Comment on progression free survival in lung cancer patients and the GALAXY-1 trial

Dr Marjorie G. Zauderer - Memorial Sloan-Kettering Cancer Center, New York, USA


The primary endpoint was to look at PFS in patients with KRAS mutations as well as patients with elevated LDH and that’s a marker of inflammation and potentially of hypoxia, which is why they looked at it in this study. Unfortunately the data among the KRAS patients is still not mature. They just finished accruing the KRAS mutant patients in May and so they haven’t been on study long enough for us to know. But some of the pre-specified secondary endpoints have been interesting and in particular they looked at patients who were more than six months from their diagnosis. That was actually a stratification in the randomisation, so equal numbers of patients who were more than six months out versus less got assigned to the combination arm versus the standard docetaxel. What they found in the patients who were more than six months out was that they actually had a significant improvement in progression free and overall survival. I think that that subgroup of patients is an increasingly important group of patients. When we start initial first line therapy typically 70% of patients respond, 30% don’t and those 70% who respond now more and more data is emerging that we should continue them on maintenance therapy. So by the time we get to second line therapy we’re seeing more and more people who have been further out from their diagnosis. Of course, those are the patients who are doing better and responding so they tend to be healthier but they’re also patients who have intrinsically different biology and this may be a compound that works better in that group of patients.

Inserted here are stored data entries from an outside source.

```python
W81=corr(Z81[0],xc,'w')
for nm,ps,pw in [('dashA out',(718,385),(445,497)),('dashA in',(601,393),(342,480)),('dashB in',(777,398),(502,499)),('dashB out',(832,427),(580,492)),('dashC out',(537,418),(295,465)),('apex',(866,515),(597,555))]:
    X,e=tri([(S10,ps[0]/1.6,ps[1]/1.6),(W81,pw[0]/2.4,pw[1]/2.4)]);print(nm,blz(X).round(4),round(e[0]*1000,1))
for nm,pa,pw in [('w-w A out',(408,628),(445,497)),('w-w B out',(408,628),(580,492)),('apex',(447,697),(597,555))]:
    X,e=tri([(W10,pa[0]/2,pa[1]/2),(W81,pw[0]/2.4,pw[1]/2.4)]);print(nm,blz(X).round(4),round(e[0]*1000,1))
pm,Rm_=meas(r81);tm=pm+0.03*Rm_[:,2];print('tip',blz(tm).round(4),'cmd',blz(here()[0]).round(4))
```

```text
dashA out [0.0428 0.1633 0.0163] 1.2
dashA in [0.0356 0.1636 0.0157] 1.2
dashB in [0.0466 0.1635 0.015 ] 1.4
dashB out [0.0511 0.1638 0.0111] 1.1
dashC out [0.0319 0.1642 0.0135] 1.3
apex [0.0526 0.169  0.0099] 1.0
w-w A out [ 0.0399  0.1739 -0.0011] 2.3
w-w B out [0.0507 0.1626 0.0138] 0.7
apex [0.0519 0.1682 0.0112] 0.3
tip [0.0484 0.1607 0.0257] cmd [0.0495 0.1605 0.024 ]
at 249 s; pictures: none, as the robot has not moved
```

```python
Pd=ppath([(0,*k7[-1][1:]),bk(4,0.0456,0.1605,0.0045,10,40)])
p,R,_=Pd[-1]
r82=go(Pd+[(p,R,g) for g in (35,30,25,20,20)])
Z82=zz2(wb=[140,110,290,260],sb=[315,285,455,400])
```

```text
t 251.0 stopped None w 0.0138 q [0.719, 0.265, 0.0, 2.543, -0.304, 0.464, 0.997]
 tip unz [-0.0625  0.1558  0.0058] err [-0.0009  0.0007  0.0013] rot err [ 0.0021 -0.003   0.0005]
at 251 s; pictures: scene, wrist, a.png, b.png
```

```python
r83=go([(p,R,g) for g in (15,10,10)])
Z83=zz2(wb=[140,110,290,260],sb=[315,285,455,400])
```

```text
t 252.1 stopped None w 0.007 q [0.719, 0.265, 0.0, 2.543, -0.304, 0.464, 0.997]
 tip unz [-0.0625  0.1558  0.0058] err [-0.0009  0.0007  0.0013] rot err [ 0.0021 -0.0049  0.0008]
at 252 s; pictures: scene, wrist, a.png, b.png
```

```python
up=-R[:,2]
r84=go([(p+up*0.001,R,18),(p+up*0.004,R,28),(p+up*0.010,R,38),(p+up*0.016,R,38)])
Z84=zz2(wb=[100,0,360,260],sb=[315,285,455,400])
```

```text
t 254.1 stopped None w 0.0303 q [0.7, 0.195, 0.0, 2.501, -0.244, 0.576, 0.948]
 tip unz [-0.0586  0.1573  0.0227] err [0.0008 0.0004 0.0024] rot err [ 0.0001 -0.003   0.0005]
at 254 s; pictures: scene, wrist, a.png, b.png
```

Is this ready to change practice now?

No, I don’t think it’s ready for prime time. There is an on-going phase III trial looking at this subgroup of the greater than six months since diagnosis and I think once we have the results of that study then it would be for prime time. I think for now we’re acceptable, it’s an exciting trial to consider referring patients for but it’s not ready for routine use yet.

What is your take home message?

I’m excited because it’s the first compound in the class of heat shock protein 90 inhibitors that show an efficacy so I’m excited that we’re starting, possibly, to make progress in this area where we haven’t really had a major advance in probably a decade.